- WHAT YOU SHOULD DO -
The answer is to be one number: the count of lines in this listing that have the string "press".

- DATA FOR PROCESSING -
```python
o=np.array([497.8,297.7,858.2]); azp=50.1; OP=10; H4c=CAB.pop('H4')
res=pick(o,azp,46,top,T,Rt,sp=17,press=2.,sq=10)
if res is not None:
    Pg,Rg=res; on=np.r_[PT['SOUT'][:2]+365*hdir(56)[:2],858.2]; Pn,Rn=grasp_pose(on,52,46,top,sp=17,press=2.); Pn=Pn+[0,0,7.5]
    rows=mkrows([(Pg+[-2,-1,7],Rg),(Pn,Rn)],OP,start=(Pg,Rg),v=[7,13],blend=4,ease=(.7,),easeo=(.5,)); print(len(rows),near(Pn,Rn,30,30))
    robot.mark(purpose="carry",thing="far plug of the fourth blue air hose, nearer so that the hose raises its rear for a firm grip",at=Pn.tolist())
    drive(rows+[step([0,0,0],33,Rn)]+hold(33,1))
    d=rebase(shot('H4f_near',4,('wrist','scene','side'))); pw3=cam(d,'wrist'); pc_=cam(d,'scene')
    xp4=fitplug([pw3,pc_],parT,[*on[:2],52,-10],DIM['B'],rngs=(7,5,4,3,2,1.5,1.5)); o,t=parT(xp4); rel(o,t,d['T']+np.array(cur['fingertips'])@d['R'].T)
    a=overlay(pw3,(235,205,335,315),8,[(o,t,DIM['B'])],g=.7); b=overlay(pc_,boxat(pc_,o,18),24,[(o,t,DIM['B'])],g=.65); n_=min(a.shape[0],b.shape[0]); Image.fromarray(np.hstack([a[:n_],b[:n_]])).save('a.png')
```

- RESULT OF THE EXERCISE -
2